Caledonia Senior Secondary School is a senior secondary school (grades 10 through 12 inclusive) in Terrace, British Columbia, Canada. The school's address is 3605 Monroe St., Terrace, British Columbia, Canada, V8G 3C4.

== Activities ==

=== Sports ===

Caledonia provides sports teams in the area of volleyball, basketball, track and field, Rugby and soccer for both girls and boys. The sports teams are called Kermodes.

=== Arts===

Caledonia offers a variety of artistic courses. Courses like photography, woodworking, metalworking, and Arts and Foundations 11/12. Students' artwork can be displayed all over the school on the walls and in the cabinets.

===Music===

Caledonia has a music program consisting of a Choir, Jazz Band, and Concert band, all run by Geoff Parr. The Bands and Choir participate in the annual Music Festival in town, competing against other participants.
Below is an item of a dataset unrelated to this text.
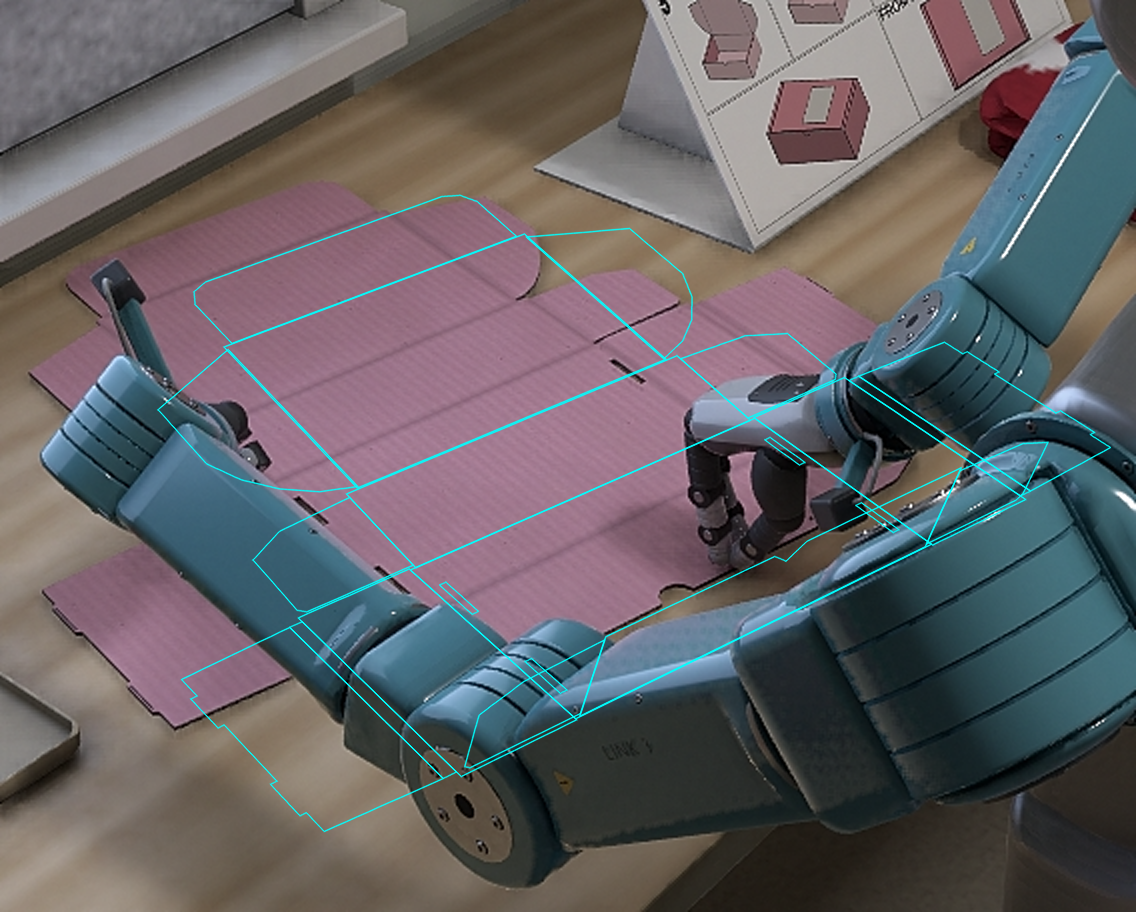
Each year the music students fundraise for a music tour. The music students also contribute to Caledonia's annual musical production, which is co-produced by Geoff Parr and Robin MacLeod.

=== Theatre ===

Caledonia Senior also has a successful theatre program, directed by Robin MacLeod, who is also the co-producer of the school's annual musical production.

Caledonia currently ranks 193 in school rankings according to the Fraser Institute.